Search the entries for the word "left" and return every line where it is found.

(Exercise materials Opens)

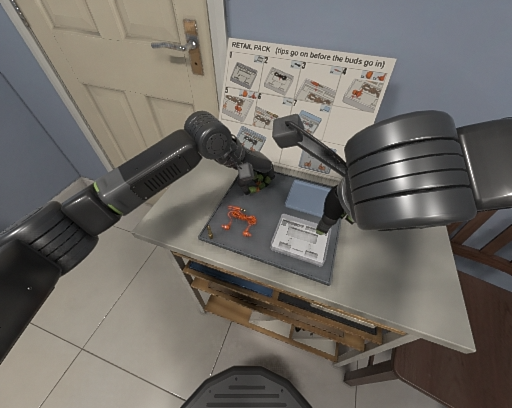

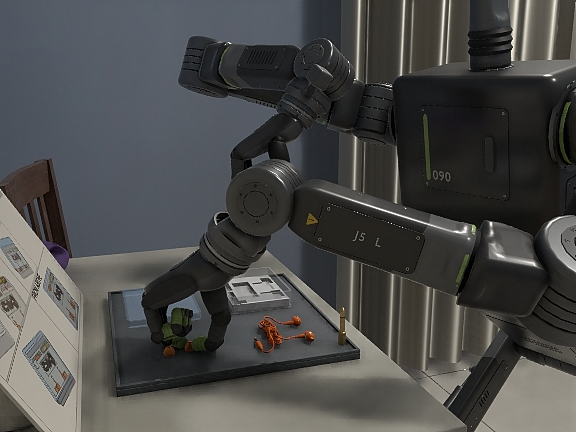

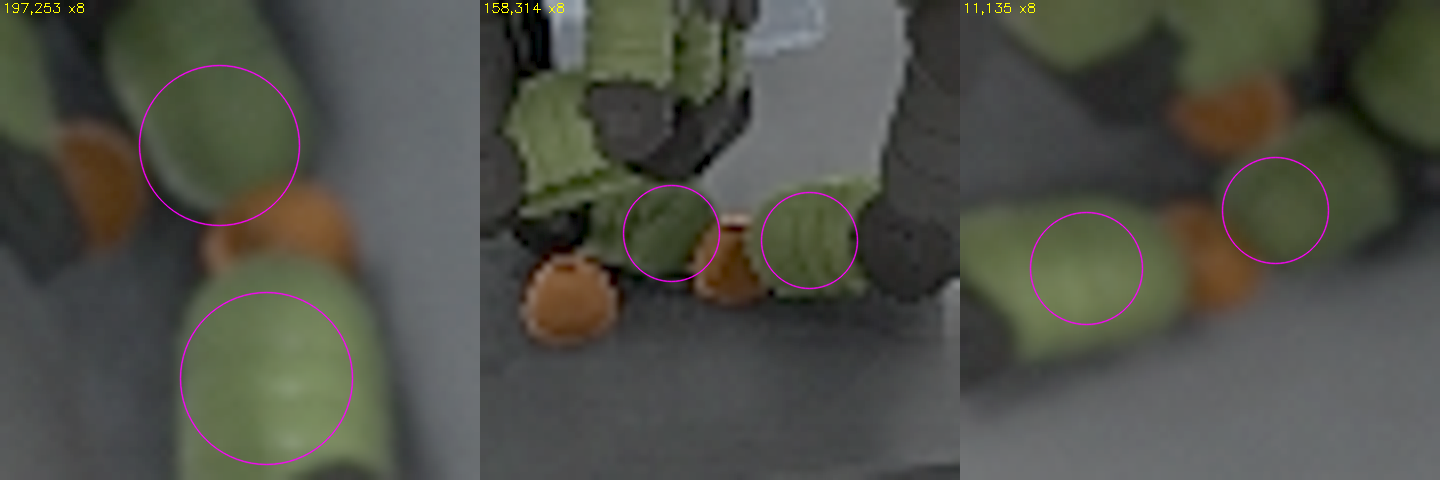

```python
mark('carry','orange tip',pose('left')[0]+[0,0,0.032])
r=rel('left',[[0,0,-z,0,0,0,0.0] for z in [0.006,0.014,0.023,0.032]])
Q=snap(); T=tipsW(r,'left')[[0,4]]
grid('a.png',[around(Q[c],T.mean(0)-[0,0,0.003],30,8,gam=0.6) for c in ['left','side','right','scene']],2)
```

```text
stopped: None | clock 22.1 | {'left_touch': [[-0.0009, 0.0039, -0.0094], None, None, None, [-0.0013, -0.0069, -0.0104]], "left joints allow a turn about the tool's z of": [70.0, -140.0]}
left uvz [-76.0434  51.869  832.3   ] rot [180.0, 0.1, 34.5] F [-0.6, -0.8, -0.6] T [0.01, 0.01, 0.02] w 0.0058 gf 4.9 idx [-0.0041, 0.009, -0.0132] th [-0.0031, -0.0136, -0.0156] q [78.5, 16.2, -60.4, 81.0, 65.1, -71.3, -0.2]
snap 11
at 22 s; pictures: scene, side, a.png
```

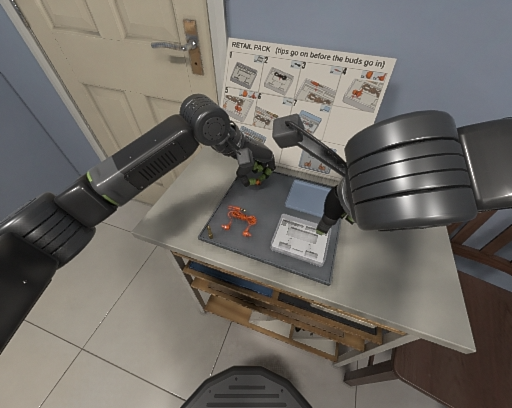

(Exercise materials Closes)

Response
mark('carry','orange tip',pose('left')[0]+[0,0,0.032])
r=rel('left',[[0,0,-z,0,0,0,0.0] for z in [0.006,0.014,0.023,0.032]])
Q=snap(); T=tipsW(r,'left')[[0,4]]
grid('a.png',[around(Q[c],T.mean(0)-[0,0,0.003],30,8,gam=0.6) for c in ['left','side','right','scene']],2)
stopped: None | clock 22.1 | {'left_touch': [[-0.0009, 0.0039, -0.0094], None, None, None, [-0.0013, -0.0069, -0.0104]], "left joints allow a turn about the tool's z of": [70.0, -140.0]}
left uvz [-76.0434  51.869  832.3   ] rot [180.0, 0.1, 34.5] F [-0.6, -0.8, -0.6] T [0.01, 0.01, 0.02] w 0.0058 gf 4.9 idx [-0.0041, 0.009, -0.0132] th [-0.0031, -0.0136, -0.0156] q [78.5, 16.2, -60.4, 81.0, 65.1, -71.3, -0.2]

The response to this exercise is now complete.